Sem explicações aceitáveis para os inesperados aumentos e novos cortes, demonstrando de forma cada vez mais clara a falta de trabalho de casa que teria permitido começar cedo a trilhar novos caminhos e a rectificar claramente os erros de gestão mil vezes apontados ao PS, estamos à deriva. O governo parece o Breivik a acertar friamente nas vítimas impotentes, nas vítimas de sempre.
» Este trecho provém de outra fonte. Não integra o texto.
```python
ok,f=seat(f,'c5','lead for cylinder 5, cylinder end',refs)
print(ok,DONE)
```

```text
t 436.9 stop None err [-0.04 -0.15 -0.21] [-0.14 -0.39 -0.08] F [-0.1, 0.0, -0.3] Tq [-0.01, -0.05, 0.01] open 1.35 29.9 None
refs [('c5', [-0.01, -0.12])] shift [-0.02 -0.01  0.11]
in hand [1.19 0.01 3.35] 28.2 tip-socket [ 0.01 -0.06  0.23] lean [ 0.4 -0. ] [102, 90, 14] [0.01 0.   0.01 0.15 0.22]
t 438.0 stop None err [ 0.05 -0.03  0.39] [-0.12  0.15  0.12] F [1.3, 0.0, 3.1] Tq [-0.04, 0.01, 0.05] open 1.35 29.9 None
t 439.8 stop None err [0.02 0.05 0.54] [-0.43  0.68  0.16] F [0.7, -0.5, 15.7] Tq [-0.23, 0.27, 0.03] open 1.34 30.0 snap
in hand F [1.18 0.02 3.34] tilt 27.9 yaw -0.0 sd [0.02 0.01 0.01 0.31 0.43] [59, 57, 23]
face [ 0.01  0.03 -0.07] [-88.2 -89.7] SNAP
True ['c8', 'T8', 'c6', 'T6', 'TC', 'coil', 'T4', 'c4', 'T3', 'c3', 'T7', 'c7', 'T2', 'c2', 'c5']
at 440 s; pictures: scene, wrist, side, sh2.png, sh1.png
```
Será que Coelho e o seu parceiro de coligação leram mesmo bem —mesmo bem!— os sinais que lhes foram transmitidos pelas eleições?
Se não se põe a pau o governo de Passos Coelho —que susbstituiu a desculpa com o governo anterior pela desculpa com a troika e o "fontismo"— caminha a passos largos para um aparatoso trambolhão.

2011/08/01

Negócios colossais

Ver Mira Amaral na Televisão justificar a compra do BPN pela ridicula quantia de 40 milhões de euros (quando a maior oferta era de 100 milhões) com o argumento de que aquele era o preço justo no mercado, é demasiado ofensivo para ser levado a sério.
Imaginem só: o banco que foi alvo da maior fraude financeira da história da banca portuguesa, e que custou até agora ao erário público 2.400 milhões de euros, vai despedir 750 dos 1500 funcionários e o governo ainda terá de assegurar 550 milhões para o recapitalizar, antes de entregá-lo ao BIC. A "cereja em cima do bolo" - no caso do banco ter um lucro de 80 milhões no futuro - vai ser a devolução de parte deste valor ao estado (quando?).
Principais accionistas neste negócio leonino: a filha do cleptócrata Eduardo Santos (Angola) e Américo Amorim (o homem mais rico de Portugal), que já detêm o BIC, no qual Amaral exerce a função de administrador principal.
Não é de admirar que o ministro das finanças só encontre "desvios" nas contas do estado. Faltam-me adjectivos para classificar tal negócio. Talvez colossal?